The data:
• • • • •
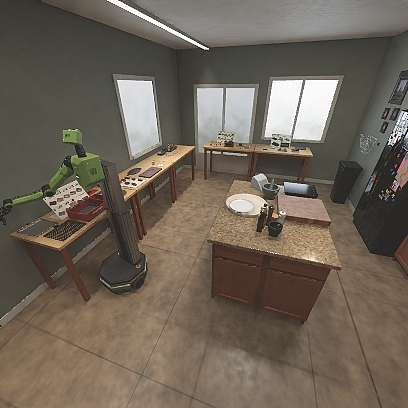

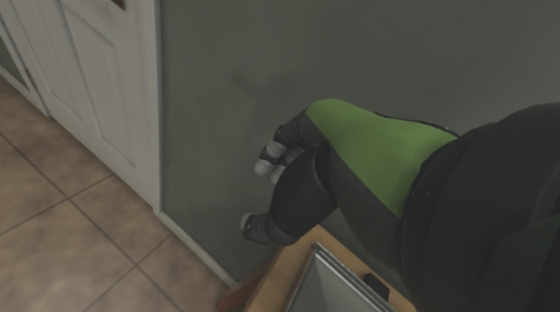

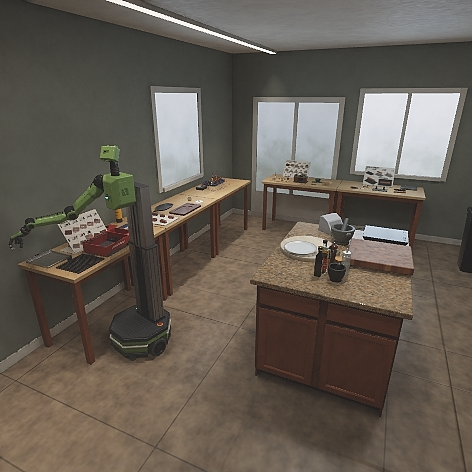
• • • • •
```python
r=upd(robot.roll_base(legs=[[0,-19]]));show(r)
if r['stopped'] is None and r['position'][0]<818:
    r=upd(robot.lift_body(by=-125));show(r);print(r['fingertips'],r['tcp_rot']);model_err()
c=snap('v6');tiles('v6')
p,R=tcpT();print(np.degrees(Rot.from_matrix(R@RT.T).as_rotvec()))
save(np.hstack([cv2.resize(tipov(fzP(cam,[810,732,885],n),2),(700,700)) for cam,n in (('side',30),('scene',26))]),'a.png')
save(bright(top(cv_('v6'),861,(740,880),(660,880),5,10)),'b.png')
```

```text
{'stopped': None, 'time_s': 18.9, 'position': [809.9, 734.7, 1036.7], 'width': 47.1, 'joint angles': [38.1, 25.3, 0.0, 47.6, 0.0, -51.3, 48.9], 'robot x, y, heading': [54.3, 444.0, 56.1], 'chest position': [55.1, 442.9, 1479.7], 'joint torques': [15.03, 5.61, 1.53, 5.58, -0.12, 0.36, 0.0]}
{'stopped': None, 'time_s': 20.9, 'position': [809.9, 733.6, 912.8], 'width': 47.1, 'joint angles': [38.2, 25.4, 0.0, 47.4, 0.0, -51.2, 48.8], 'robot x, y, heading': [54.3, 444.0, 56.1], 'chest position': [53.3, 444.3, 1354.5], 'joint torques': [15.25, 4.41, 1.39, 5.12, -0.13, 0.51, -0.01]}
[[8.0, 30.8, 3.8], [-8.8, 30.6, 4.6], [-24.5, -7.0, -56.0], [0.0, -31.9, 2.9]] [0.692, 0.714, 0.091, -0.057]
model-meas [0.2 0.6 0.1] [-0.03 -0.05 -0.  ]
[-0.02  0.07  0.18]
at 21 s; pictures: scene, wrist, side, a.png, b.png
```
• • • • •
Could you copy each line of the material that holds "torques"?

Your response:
{'stopped': None, 'time_s': 18.9, 'position': [809.9, 734.7, 1036.7], 'width': 47.1, 'joint angles': [38.1, 25.3, 0.0, 47.6, 0.0, -51.3, 48.9], 'robot x, y, heading': [54.3, 444.0, 56.1], 'chest position': [55.1, 442.9, 1479.7], 'joint torques': [15.03, 5.61, 1.53, 5.58, -0.12, 0.36, 0.0]}
{'stopped': None, 'time_s': 20.9, 'position': [809.9, 733.6, 912.8], 'width': 47.1, 'joint angles': [38.2, 25.4, 0.0, 47.4, 0.0, -51.2, 48.8], 'robot x, y, heading': [54.3, 444.0, 56.1], 'chest position': [53.3, 444.3, 1354.5], 'joint torques': [15.25, 4.41, 1.39, 5.12, -0.13, 0.51, -0.01]}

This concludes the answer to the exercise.